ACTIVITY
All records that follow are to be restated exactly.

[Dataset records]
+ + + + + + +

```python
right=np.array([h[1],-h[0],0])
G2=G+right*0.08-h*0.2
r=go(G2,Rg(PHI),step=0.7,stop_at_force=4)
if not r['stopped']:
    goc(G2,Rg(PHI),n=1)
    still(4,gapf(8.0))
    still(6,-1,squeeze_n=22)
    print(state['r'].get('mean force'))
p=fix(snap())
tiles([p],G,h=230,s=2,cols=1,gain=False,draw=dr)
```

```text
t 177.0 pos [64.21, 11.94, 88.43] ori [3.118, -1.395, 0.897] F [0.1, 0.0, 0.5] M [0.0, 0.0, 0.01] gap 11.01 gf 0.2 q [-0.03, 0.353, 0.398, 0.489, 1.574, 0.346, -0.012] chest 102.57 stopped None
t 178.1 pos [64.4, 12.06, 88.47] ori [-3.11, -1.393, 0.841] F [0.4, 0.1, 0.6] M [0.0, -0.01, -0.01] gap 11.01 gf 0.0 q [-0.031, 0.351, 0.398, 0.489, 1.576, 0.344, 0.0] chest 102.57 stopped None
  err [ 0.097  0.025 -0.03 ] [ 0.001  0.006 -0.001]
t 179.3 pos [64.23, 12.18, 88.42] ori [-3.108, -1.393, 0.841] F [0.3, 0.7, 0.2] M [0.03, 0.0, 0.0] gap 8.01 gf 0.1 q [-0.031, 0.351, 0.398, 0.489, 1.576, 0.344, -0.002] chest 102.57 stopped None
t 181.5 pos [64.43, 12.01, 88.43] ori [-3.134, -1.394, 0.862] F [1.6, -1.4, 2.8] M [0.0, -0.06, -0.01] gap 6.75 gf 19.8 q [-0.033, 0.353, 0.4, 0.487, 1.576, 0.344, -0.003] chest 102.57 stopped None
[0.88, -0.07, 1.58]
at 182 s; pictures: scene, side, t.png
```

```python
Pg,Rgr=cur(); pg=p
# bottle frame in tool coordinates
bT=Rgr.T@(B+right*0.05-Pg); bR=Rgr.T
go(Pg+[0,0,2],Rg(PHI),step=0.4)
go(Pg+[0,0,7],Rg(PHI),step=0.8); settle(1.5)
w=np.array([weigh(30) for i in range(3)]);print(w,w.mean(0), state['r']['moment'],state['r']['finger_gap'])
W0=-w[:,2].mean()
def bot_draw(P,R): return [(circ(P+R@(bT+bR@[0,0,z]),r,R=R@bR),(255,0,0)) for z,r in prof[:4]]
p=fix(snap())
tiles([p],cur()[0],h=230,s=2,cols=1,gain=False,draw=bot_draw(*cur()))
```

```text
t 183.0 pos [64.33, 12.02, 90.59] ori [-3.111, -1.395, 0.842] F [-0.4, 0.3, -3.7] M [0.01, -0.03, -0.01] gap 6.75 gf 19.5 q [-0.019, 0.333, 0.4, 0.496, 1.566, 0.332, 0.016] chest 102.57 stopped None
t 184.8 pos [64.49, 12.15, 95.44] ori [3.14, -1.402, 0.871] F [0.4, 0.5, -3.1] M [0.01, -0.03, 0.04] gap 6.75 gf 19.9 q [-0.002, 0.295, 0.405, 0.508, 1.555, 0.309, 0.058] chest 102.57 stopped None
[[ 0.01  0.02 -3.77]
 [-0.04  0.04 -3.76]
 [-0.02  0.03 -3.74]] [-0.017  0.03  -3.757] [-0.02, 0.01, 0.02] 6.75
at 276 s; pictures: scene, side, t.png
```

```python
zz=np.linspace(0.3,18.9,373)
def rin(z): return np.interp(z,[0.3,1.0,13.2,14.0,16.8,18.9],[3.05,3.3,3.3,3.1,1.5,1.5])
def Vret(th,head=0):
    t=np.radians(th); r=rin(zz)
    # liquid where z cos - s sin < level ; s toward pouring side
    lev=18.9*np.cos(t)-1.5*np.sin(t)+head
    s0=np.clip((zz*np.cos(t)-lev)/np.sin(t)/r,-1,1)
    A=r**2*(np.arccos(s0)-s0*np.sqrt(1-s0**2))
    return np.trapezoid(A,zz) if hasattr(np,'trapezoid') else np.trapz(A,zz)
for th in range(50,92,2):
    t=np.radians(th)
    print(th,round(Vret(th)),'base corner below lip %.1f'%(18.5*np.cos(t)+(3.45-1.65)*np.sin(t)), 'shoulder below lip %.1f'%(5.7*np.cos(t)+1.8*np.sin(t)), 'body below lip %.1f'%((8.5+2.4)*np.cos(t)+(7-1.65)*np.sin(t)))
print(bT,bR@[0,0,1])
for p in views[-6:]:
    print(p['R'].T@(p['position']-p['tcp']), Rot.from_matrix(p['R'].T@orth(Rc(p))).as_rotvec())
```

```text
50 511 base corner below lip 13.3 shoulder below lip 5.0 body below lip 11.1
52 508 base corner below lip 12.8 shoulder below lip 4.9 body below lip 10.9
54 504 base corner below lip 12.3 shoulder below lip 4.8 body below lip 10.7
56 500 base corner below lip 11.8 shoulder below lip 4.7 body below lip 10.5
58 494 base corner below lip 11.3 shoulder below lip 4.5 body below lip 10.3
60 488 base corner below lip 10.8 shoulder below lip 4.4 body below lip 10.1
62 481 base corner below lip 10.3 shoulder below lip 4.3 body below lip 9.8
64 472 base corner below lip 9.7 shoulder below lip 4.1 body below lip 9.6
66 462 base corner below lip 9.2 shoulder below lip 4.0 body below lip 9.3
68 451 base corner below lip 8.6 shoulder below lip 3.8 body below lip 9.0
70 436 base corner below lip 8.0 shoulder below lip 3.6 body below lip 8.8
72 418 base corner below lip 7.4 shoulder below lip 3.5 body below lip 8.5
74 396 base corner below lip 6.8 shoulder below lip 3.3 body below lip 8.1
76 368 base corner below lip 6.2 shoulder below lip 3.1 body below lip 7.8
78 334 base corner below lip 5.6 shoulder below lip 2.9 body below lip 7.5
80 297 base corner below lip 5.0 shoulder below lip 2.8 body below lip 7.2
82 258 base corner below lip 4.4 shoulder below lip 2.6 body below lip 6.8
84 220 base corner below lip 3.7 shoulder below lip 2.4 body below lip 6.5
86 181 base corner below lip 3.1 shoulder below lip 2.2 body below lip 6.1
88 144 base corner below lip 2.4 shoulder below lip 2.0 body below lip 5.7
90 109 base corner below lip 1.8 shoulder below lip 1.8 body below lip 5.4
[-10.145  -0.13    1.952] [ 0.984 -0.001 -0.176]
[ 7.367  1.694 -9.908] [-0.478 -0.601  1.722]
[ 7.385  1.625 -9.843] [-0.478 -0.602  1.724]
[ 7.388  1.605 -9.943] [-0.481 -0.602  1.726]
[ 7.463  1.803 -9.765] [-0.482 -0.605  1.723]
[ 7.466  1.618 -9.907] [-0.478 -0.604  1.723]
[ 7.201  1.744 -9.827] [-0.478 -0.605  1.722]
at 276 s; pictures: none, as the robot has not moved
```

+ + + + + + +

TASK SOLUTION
```python
right=np.array([h[1],-h[0],0])
G2=G+right*0.08-h*0.2
r=go(G2,Rg(PHI),step=0.7,stop_at_force=4)
if not r['stopped']:
    goc(G2,Rg(PHI),n=1)
    still(4,gapf(8.0))
    still(6,-1,squeeze_n=22)
    print(state['r'].get('mean force'))
p=fix(snap())
tiles([p],G,h=230,s=2,cols=1,gain=False,draw=dr)
```

```text
t 177.0 pos [64.21, 11.94, 88.43] ori [3.118, -1.395, 0.897] F [0.1, 0.0, 0.5] M [0.0, 0.0, 0.01] gap 11.01 gf 0.2 q [-0.03, 0.353, 0.398, 0.489, 1.574, 0.346, -0.012] chest 102.57 stopped None
t 178.1 pos [64.4, 12.06, 88.47] ori [-3.11, -1.393, 0.841] F [0.4, 0.1, 0.6] M [0.0, -0.01, -0.01] gap 11.01 gf 0.0 q [-0.031, 0.351, 0.398, 0.489, 1.576, 0.344, 0.0] chest 102.57 stopped None
  err [ 0.097  0.025 -0.03 ] [ 0.001  0.006 -0.001]
t 179.3 pos [64.23, 12.18, 88.42] ori [-3.108, -1.393, 0.841] F [0.3, 0.7, 0.2] M [0.03, 0.0, 0.0] gap 8.01 gf 0.1 q [-0.031, 0.351, 0.398, 0.489, 1.576, 0.344, -0.002] chest 102.57 stopped None
t 181.5 pos [64.43, 12.01, 88.43] ori [-3.134, -1.394, 0.862] F [1.6, -1.4, 2.8] M [0.0, -0.06, -0.01] gap 6.75 gf 19.8 q [-0.033, 0.353, 0.4, 0.487, 1.576, 0.344, -0.003] chest 102.57 stopped None
[0.88, -0.07, 1.58]
at 182 s; pictures: scene, side, t.png
```

```python
Pg,Rgr=cur(); pg=p
# bottle frame in tool coordinates
bT=Rgr.T@(B+right*0.05-Pg); bR=Rgr.T
go(Pg+[0,0,2],Rg(PHI),step=0.4)
go(Pg+[0,0,7],Rg(PHI),step=0.8); settle(1.5)
w=np.array([weigh(30) for i in range(3)]);print(w,w.mean(0), state['r']['moment'],state['r']['finger_gap'])
W0=-w[:,2].mean()
def bot_draw(P,R): return [(circ(P+R@(bT+bR@[0,0,z]),r,R=R@bR),(255,0,0)) for z,r in prof[:4]]
p=fix(snap())
tiles([p],cur()[0],h=230,s=2,cols=1,gain=False,draw=bot_draw(*cur()))
```

```text
t 183.0 pos [64.33, 12.02, 90.59] ori [-3.111, -1.395, 0.842] F [-0.4, 0.3, -3.7] M [0.01, -0.03, -0.01] gap 6.75 gf 19.5 q [-0.019, 0.333, 0.4, 0.496, 1.566, 0.332, 0.016] chest 102.57 stopped None
t 184.8 pos [64.49, 12.15, 95.44] ori [3.14, -1.402, 0.871] F [0.4, 0.5, -3.1] M [0.01, -0.03, 0.04] gap 6.75 gf 19.9 q [-0.002, 0.295, 0.405, 0.508, 1.555, 0.309, 0.058] chest 102.57 stopped None
[[ 0.01  0.02 -3.77]
 [-0.04  0.04 -3.76]
 [-0.02  0.03 -3.74]] [-0.017  0.03  -3.757] [-0.02, 0.01, 0.02] 6.75
at 276 s; pictures: scene, side, t.png
```

```python
zz=np.linspace(0.3,18.9,373)
def rin(z): return np.interp(z,[0.3,1.0,13.2,14.0,16.8,18.9],[3.05,3.3,3.3,3.1,1.5,1.5])
def Vret(th,head=0):
    t=np.radians(th); r=rin(zz)
    # liquid where z cos - s sin < level ; s toward pouring side
    lev=18.9*np.cos(t)-1.5*np.sin(t)+head
    s0=np.clip((zz*np.cos(t)-lev)/np.sin(t)/r,-1,1)
    A=r**2*(np.arccos(s0)-s0*np.sqrt(1-s0**2))
    return np.trapezoid(A,zz) if hasattr(np,'trapezoid') else np.trapz(A,zz)
for th in range(50,92,2):
    t=np.radians(th)
    print(th,round(Vret(th)),'base corner below lip %.1f'%(18.5*np.cos(t)+(3.45-1.65)*np.sin(t)), 'shoulder below lip %.1f'%(5.7*np.cos(t)+1.8*np.sin(t)), 'body below lip %.1f'%((8.5+2.4)*np.cos(t)+(7-1.65)*np.sin(t)))
print(bT,bR@[0,0,1])
for p in views[-6:]:
    print(p['R'].T@(p['position']-p['tcp']), Rot.from_matrix(p['R'].T@orth(Rc(p))).as_rotvec())
```

```text
50 511 base corner below lip 13.3 shoulder below lip 5.0 body below lip 11.1
52 508 base corner below lip 12.8 shoulder below lip 4.9 body below lip 10.9
54 504 base corner below lip 12.3 shoulder below lip 4.8 body below lip 10.7
56 500 base corner below lip 11.8 shoulder below lip 4.7 body below lip 10.5
58 494 base corner below lip 11.3 shoulder below lip 4.5 body below lip 10.3
60 488 base corner below lip 10.8 shoulder below lip 4.4 body below lip 10.1
62 481 base corner below lip 10.3 shoulder below lip 4.3 body below lip 9.8
64 472 base corner below lip 9.7 shoulder below lip 4.1 body below lip 9.6
66 462 base corner below lip 9.2 shoulder below lip 4.0 body below lip 9.3
68 451 base corner below lip 8.6 shoulder below lip 3.8 body below lip 9.0
70 436 base corner below lip 8.0 shoulder below lip 3.6 body below lip 8.8
72 418 base corner below lip 7.4 shoulder below lip 3.5 body below lip 8.5
74 396 base corner below lip 6.8 shoulder below lip 3.3 body below lip 8.1
76 368 base corner below lip 6.2 shoulder below lip 3.1 body below lip 7.8
78 334 base corner below lip 5.6 shoulder below lip 2.9 body below lip 7.5
80 297 base corner below lip 5.0 shoulder below lip 2.8 body below lip 7.2
82 258 base corner below lip 4.4 shoulder below lip 2.6 body below lip 6.8
84 220 base corner below lip 3.7 shoulder below lip 2.4 body below lip 6.5
86 181 base corner below lip 3.1 shoulder below lip 2.2 body below lip 6.1
88 144 base corner below lip 2.4 shoulder below lip 2.0 body below lip 5.7
90 109 base corner below lip 1.8 shoulder below lip 1.8 body below lip 5.4
[-10.145  -0.13    1.952] [ 0.984 -0.001 -0.176]
[ 7.367  1.694 -9.908] [-0.478 -0.601  1.722]
[ 7.385  1.625 -9.843] [-0.478 -0.602  1.724]
[ 7.388  1.605 -9.943] [-0.481 -0.602  1.726]
[ 7.463  1.803 -9.765] [-0.482 -0.605  1.723]
[ 7.466  1.618 -9.907] [-0.478 -0.604  1.723]
[ 7.201  1.744 -9.827] [-0.478 -0.605  1.722]
at 276 s; pictures: none, as the robot has not moved
```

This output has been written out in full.